I have consecrated myself to Christ and religion, and from them I have learned this point,
to be content.  Therefore in the text here,—as we shall see afterwards,—not only divine
truths are a mystery —'great is the mystery of godliness'—but he insists on particular
graces, 'preached to the Gentiles, believed on in the world:'  these are mysteries.
     In Christ, all is mysteries:  two natures, God and man, in one person; mortal and
 immortal; greatness and baseness; infiniteness and finiteness, in one person.
     The church itself is a mystical thing.  For under baseness, under the scorn of the
world, what is hid?  A glorious people.  The state of the church in this world, it is like a
tree that is weather-beaten.  The leaves and fruit are gone, but there is life in the root. 
So, what is the church?  A company of men that are in the world without glory, without
comeliness and beauty; yet notwithstanding, they have life in the root, a hidden life: 
'Our life is hid with Christ, in God,' Col. 3:3.  The church hath a life, but it is a hidden
mystical life, a life under death.  They seem to die to the world, but they are alive. 
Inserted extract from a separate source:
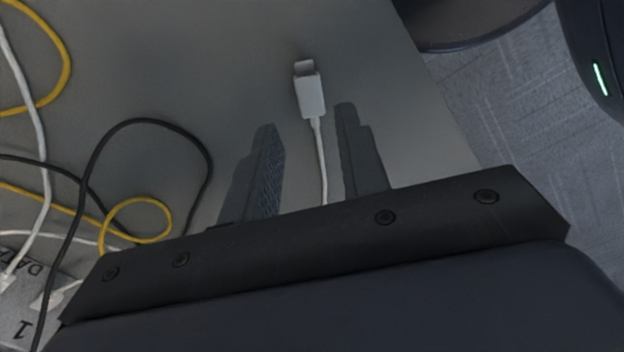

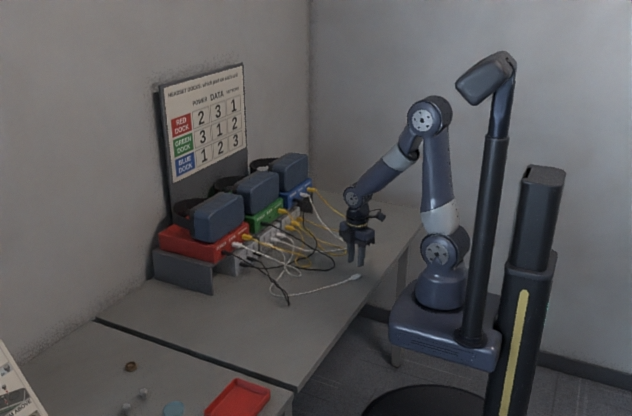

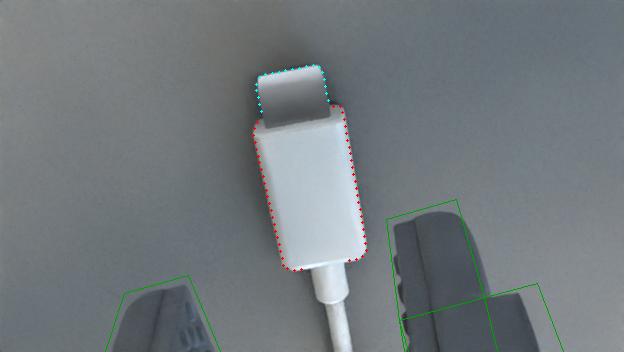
This is excellently and theoretically followed by St Paul:  'As dying, and yet we live;
as poor, yet making many rich,' 2 Cor. 6:9.  A strange kind of people; poor and rich,
living and dying, glorious and base.  Yet this is the state of the church here in this
world.  They are an excellent people, but they are veiled under infirmities of their
own, and the disgraces and persecutions of the world.  So we see both the doctrine
itself, and the graces, and the head of the church, and the church itself, are nothing
but mysteries.
                                                                                           Richard Sibbes, D.D.